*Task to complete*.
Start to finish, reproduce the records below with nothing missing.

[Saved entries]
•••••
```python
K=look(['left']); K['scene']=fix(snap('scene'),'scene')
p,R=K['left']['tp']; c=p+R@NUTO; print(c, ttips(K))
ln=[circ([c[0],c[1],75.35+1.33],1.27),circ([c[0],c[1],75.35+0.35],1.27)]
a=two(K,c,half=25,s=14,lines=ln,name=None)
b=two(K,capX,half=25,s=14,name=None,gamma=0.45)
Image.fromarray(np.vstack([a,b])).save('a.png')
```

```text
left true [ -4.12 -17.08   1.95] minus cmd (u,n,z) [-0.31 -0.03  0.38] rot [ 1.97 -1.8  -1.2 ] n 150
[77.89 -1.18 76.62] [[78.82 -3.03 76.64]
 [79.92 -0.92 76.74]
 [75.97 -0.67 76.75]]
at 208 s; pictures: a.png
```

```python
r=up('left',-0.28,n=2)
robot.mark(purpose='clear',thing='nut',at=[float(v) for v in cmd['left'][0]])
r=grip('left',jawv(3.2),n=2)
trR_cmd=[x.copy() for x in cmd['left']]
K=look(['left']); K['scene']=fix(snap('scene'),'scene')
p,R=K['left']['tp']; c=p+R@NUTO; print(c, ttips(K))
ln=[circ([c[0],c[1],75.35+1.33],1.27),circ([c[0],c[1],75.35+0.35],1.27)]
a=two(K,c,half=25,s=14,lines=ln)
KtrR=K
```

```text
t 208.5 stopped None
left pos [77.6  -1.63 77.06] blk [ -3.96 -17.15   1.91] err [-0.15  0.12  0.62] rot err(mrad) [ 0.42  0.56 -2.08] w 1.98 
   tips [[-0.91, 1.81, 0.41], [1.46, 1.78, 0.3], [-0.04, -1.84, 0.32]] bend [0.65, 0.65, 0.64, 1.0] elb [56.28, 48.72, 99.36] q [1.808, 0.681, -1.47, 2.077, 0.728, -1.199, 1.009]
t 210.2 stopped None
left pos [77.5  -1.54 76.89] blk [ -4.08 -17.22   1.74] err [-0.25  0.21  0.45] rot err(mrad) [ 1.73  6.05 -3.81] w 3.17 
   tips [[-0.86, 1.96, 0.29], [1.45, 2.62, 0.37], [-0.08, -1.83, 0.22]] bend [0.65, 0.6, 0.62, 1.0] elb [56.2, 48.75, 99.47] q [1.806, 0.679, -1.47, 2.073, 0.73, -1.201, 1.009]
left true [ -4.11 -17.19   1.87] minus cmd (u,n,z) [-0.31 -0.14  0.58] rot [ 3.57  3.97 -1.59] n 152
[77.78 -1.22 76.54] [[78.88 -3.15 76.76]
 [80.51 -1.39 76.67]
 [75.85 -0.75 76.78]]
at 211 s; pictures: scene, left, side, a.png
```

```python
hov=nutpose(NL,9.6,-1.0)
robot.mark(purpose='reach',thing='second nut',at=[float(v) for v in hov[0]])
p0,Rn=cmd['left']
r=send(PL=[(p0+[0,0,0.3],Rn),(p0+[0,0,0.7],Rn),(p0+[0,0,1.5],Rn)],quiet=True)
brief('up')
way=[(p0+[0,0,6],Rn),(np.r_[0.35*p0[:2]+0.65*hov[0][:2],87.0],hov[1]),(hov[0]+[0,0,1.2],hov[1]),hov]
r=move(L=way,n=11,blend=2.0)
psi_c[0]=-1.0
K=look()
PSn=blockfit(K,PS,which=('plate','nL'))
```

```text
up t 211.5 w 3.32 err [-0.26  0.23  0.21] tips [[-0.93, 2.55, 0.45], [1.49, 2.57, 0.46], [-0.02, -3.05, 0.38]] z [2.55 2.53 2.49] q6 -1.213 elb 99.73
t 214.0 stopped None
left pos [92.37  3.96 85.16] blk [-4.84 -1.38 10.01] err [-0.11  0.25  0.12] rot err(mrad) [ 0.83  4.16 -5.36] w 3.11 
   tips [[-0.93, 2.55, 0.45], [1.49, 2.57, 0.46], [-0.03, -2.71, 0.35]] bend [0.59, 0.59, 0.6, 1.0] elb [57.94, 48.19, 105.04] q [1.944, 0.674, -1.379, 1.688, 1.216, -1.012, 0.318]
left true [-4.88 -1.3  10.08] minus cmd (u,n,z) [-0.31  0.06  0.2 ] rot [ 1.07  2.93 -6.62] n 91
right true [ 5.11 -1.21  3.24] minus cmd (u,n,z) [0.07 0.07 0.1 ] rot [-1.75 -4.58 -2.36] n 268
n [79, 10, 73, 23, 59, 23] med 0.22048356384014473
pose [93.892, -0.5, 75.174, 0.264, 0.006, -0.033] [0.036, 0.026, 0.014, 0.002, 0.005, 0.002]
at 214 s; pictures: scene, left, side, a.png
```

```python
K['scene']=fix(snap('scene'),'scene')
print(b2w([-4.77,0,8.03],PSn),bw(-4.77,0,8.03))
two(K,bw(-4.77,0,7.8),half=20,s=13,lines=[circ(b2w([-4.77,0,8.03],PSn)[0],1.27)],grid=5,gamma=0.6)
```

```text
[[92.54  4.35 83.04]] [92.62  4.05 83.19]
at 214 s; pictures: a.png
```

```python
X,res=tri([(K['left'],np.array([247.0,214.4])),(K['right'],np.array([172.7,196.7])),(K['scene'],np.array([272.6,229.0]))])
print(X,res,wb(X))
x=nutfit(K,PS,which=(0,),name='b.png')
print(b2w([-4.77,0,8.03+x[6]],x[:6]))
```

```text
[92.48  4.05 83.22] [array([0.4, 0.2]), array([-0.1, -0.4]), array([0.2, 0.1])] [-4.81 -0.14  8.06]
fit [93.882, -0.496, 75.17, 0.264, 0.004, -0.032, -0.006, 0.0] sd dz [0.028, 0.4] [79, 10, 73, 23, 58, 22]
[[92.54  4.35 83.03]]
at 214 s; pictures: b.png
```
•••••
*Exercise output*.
```python
K=look(['left']); K['scene']=fix(snap('scene'),'scene')
p,R=K['left']['tp']; c=p+R@NUTO; print(c, ttips(K))
ln=[circ([c[0],c[1],75.35+1.33],1.27),circ([c[0],c[1],75.35+0.35],1.27)]
a=two(K,c,half=25,s=14,lines=ln,name=None)
b=two(K,capX,half=25,s=14,name=None,gamma=0.45)
Image.fromarray(np.vstack([a,b])).save('a.png')
```

```text
left true [ -4.12 -17.08   1.95] minus cmd (u,n,z) [-0.31 -0.03  0.38] rot [ 1.97 -1.8  -1.2 ] n 150
[77.89 -1.18 76.62] [[78.82 -3.03 76.64]
 [79.92 -0.92 76.74]
 [75.97 -0.67 76.75]]
at 208 s; pictures: a.png
```

```python
r=up('left',-0.28,n=2)
robot.mark(purpose='clear',thing='nut',at=[float(v) for v in cmd['left'][0]])
r=grip('left',jawv(3.2),n=2)
trR_cmd=[x.copy() for x in cmd['left']]
K=look(['left']); K['scene']=fix(snap('scene'),'scene')
p,R=K['left']['tp']; c=p+R@NUTO; print(c, ttips(K))
ln=[circ([c[0],c[1],75.35+1.33],1.27),circ([c[0],c[1],75.35+0.35],1.27)]
a=two(K,c,half=25,s=14,lines=ln)
KtrR=K
```

```text
t 208.5 stopped None
left pos [77.6  -1.63 77.06] blk [ -3.96 -17.15   1.91] err [-0.15  0.12  0.62] rot err(mrad) [ 0.42  0.56 -2.08] w 1.98 
   tips [[-0.91, 1.81, 0.41], [1.46, 1.78, 0.3], [-0.04, -1.84, 0.32]] bend [0.65, 0.65, 0.64, 1.0] elb [56.28, 48.72, 99.36] q [1.808, 0.681, -1.47, 2.077, 0.728, -1.199, 1.009]
t 210.2 stopped None
left pos [77.5  -1.54 76.89] blk [ -4.08 -17.22   1.74] err [-0.25  0.21  0.45] rot err(mrad) [ 1.73  6.05 -3.81] w 3.17 
   tips [[-0.86, 1.96, 0.29], [1.45, 2.62, 0.37], [-0.08, -1.83, 0.22]] bend [0.65, 0.6, 0.62, 1.0] elb [56.2, 48.75, 99.47] q [1.806, 0.679, -1.47, 2.073, 0.73, -1.201, 1.009]
left true [ -4.11 -17.19   1.87] minus cmd (u,n,z) [-0.31 -0.14  0.58] rot [ 3.57  3.97 -1.59] n 152
[77.78 -1.22 76.54] [[78.88 -3.15 76.76]
 [80.51 -1.39 76.67]
 [75.85 -0.75 76.78]]
at 211 s; pictures: scene, left, side, a.png
```

```python
hov=nutpose(NL,9.6,-1.0)
robot.mark(purpose='reach',thing='second nut',at=[float(v) for v in hov[0]])
p0,Rn=cmd['left']
r=send(PL=[(p0+[0,0,0.3],Rn),(p0+[0,0,0.7],Rn),(p0+[0,0,1.5],Rn)],quiet=True)
brief('up')
way=[(p0+[0,0,6],Rn),(np.r_[0.35*p0[:2]+0.65*hov[0][:2],87.0],hov[1]),(hov[0]+[0,0,1.2],hov[1]),hov]
r=move(L=way,n=11,blend=2.0)
psi_c[0]=-1.0
K=look()
PSn=blockfit(K,PS,which=('plate','nL'))
```

```text
up t 211.5 w 3.32 err [-0.26  0.23  0.21] tips [[-0.93, 2.55, 0.45], [1.49, 2.57, 0.46], [-0.02, -3.05, 0.38]] z [2.55 2.53 2.49] q6 -1.213 elb 99.73
t 214.0 stopped None
left pos [92.37  3.96 85.16] blk [-4.84 -1.38 10.01] err [-0.11  0.25  0.12] rot err(mrad) [ 0.83  4.16 -5.36] w 3.11 
   tips [[-0.93, 2.55, 0.45], [1.49, 2.57, 0.46], [-0.03, -2.71, 0.35]] bend [0.59, 0.59, 0.6, 1.0] elb [57.94, 48.19, 105.04] q [1.944, 0.674, -1.379, 1.688, 1.216, -1.012, 0.318]
left true [-4.88 -1.3  10.08] minus cmd (u,n,z) [-0.31  0.06  0.2 ] rot [ 1.07  2.93 -6.62] n 91
right true [ 5.11 -1.21  3.24] minus cmd (u,n,z) [0.07 0.07 0.1 ] rot [-1.75 -4.58 -2.36] n 268
n [79, 10, 73, 23, 59, 23] med 0.22048356384014473
pose [93.892, -0.5, 75.174, 0.264, 0.006, -0.033] [0.036, 0.026, 0.014, 0.002, 0.005, 0.002]
at 214 s; pictures: scene, left, side, a.png
```

```python
K['scene']=fix(snap('scene'),'scene')
print(b2w([-4.77,0,8.03],PSn),bw(-4.77,0,8.03))
two(K,bw(-4.77,0,7.8),half=20,s=13,lines=[circ(b2w([-4.77,0,8.03],PSn)[0],1.27)],grid=5,gamma=0.6)
```

```text
[[92.54  4.35 83.04]] [92.62  4.05 83.19]
at 214 s; pictures: a.png
```

```python
X,res=tri([(K['left'],np.array([247.0,214.4])),(K['right'],np.array([172.7,196.7])),(K['scene'],np.array([272.6,229.0]))])
print(X,res,wb(X))
x=nutfit(K,PS,which=(0,),name='b.png')
print(b2w([-4.77,0,8.03+x[6]],x[:6]))
```

```text
[92.48  4.05 83.22] [array([0.4, 0.2]), array([-0.1, -0.4]), array([0.2, 0.1])] [-4.81 -0.14  8.06]
fit [93.882, -0.496, 75.17, 0.264, 0.004, -0.032, -0.006, 0.0] sd dz [0.028, 0.4] [79, 10, 73, 23, 58, 22]
[[92.54  4.35 83.03]]
at 214 s; pictures: b.png
```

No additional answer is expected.